Jakarta, 20 November 2025 – PT Kereta Api Indonesia Daop 5 Purwokerto menyoroti kembali pentingnya ketentuan barang bawaan bagi calon penumpang menjelang masa Libur Natal dan Tahun Baru. Langkah ini diambil untuk memastikan kelancaran operasional kereta api sekaligus menciptakan suasana perjalanan yang aman dan nyaman bagi seluruh pelanggan.

Imanuel Setya Budi Harwanto, Pelaksana Harian Manager Humas Daop 5 Purwokerto, menjelaskan bahwa kesadaran pelanggan terhadap aturan bagasi menjadi faktor penting dalam menjaga ketertiban di dalam kabin. Berdasarkan standar yang berlaku, setiap penumpang dapat membawa barang bawaan maksimal 20 kilogram dengan volume tidak lebih dari 100 desimeter kubik dan jumlah maksimal empat koli. Dimensi setiap bagasi juga harus memenuhi batasan maksimal 70 kali 48 kali 30 sentimeter agar dapat ditempatkan pada rak penyimpanan.
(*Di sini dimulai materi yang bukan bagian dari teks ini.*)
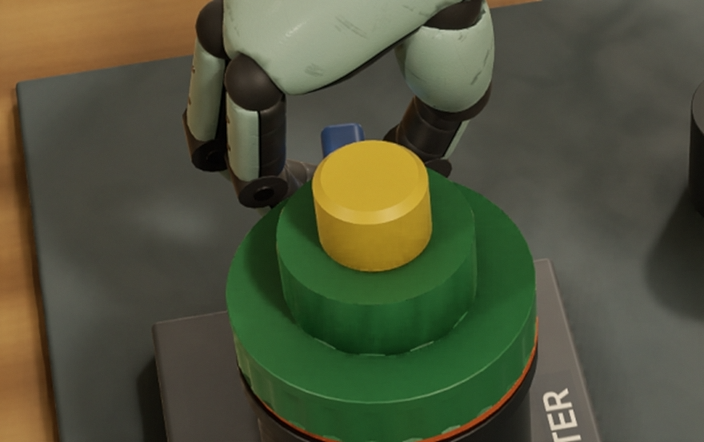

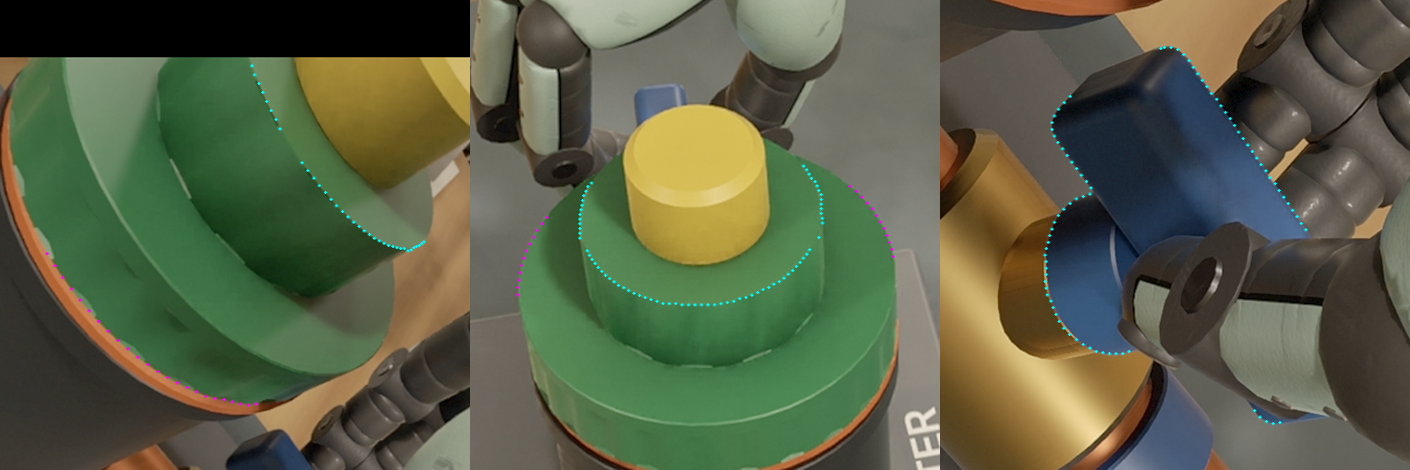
Selain batasan ukuran dan berat, KAI juga menetapkan sejumlah larangan terkait jenis barang yang boleh dibawa ke dalam kabin. “Binatang, narkotika, senjata tajam maupun api, bahan mudah meledak, dan benda berbau menyengat atau berisiko mengganggu kesehatan dan keselamatan penumpang lain tidak diperkenankan dibawa,” jelas Imanuel. Petugas boarding memiliki kewenangan penuh untuk menolak barang bawaan yang dianggap membahayakan atau tidak layak, meskipun tidak tercantum secara eksplisit dalam daftar larangan.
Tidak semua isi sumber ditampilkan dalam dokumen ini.